Sean Quinn outside the High Court in Dublin in June (Credit: Photocall Ireland)

The story of Sean Quinn, just four years ago Ireland's richest man and now bankrupt, is the story of two Irelands.

It's the story of the Ireland of the boom and the Ireland of the bust -- and how we got from one place to the other.

It's also the story of sophisticated urban Ireland and simple rural Ireland -- and of the great gulf that still divides the two.

You may already be familiar with the Quinn story.   But it's probably worth repeating the basic facts.
Quinn, now 64, came from very humble beginnings, a family farm of 20 acres or so in Co. Fermanagh in Northern Ireland, close to the border with Co. Cavan in the South.  It may have been a very small farm even by Irish standards, but it had a gravel pit.

As a young man Quinn borrowed enough to get machinery to extract and wash the gravel so that he could sell it to local builders.  He drove the truck himself.

He called his business Sean Quinn Quarries, which was probably overstating what he had, but the grand title showed his ambition.   He may have left school at 14 but he was a smart young man.

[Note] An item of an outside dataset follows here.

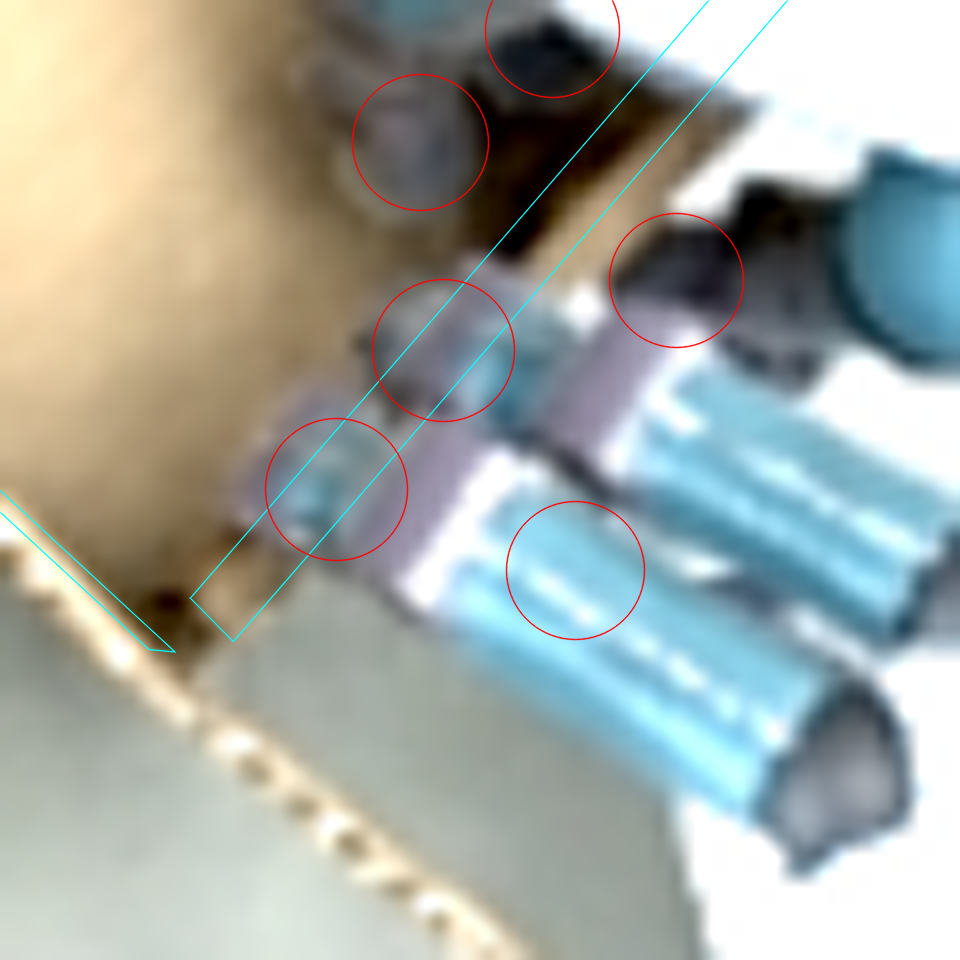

Delivering his gravel to builders, he noticed there seemed to be only one brand of cement around.   The cement market in Ireland was a virtual monopoly just waiting for someone to bust it open, and that is exactly what he did.

Quinn Cement became the model for his approach to business.  It was all about finding a sector of the economy that was a closed market divided up between a few players and busting it open with lower prices.

After cement he turned his attention to glass bottles with Quinn Glass, and then it was heating radiators and plastics and other businesses.

With his record of success and can-do attitude, the banks were happy to back from one venture to the next, even as the stakes became high.

By the time he got into the insurance business the Quinn Group was huge, employing over 5,000 people, many of them in his home territory straddling the border, an area that had been forgotten by the rest of Ireland north and south.

By 2008 he was Ireland's richest man, according to Forbes magazine, with personal wealth estimated at over 3 billion.  He remained a country man of simple tastes, enjoying sport (he had been captain of the Fermanagh Gaelic football team), a pint in his local bar and a weekly game of cards with old friends where the stakes were pennies.

In time he built a palatial home in the Cavan countryside, which as far as the Dublin sophisticates were concerned was evidence of how unsophisticated he was. You can take the man out of the bog but you can't take the bog out of the man, they said.

He seemed to have the golden touch in business.   He was a hero not only to the people in Cavan, Longford and Fermanagh, where his business empire was centered, but to ordinary people across Ireland, many of whom, for example, got car insurance from Quinn Direct at quotes other insurance companies could not match.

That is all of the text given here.